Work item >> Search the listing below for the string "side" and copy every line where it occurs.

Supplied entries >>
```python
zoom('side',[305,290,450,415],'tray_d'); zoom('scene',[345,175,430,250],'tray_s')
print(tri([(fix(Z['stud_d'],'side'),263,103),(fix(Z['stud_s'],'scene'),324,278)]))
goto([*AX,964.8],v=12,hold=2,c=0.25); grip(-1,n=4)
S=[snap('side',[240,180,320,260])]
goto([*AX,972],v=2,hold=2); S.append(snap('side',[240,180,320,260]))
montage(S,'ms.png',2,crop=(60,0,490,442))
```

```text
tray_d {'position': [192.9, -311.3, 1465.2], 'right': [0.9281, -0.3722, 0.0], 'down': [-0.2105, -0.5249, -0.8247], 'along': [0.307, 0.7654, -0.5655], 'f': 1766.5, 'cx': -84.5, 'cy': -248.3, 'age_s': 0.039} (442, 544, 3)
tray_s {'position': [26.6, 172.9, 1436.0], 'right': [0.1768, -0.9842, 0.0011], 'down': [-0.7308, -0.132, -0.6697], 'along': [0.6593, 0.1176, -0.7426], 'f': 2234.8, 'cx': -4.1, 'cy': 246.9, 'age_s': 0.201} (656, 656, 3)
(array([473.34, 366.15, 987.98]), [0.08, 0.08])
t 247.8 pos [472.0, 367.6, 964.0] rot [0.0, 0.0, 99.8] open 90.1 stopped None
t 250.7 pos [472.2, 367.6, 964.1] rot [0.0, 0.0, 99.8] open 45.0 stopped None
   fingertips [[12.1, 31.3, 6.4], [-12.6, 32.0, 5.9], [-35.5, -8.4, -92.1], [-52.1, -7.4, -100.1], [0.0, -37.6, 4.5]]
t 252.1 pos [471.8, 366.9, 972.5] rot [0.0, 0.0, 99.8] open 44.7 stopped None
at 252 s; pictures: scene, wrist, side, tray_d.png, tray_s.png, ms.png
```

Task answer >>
zoom('side',[305,290,450,415],'tray_d'); zoom('scene',[345,175,430,250],'tray_s')
print(tri([(fix(Z['stud_d'],'side'),263,103),(fix(Z['stud_s'],'scene'),324,278)]))
S=[snap('side',[240,180,320,260])]
goto([*AX,972],v=2,hold=2); S.append(snap('side',[240,180,320,260]))
at 252 s; pictures: scene, wrist, side, tray_d.png, tray_s.png, ms.png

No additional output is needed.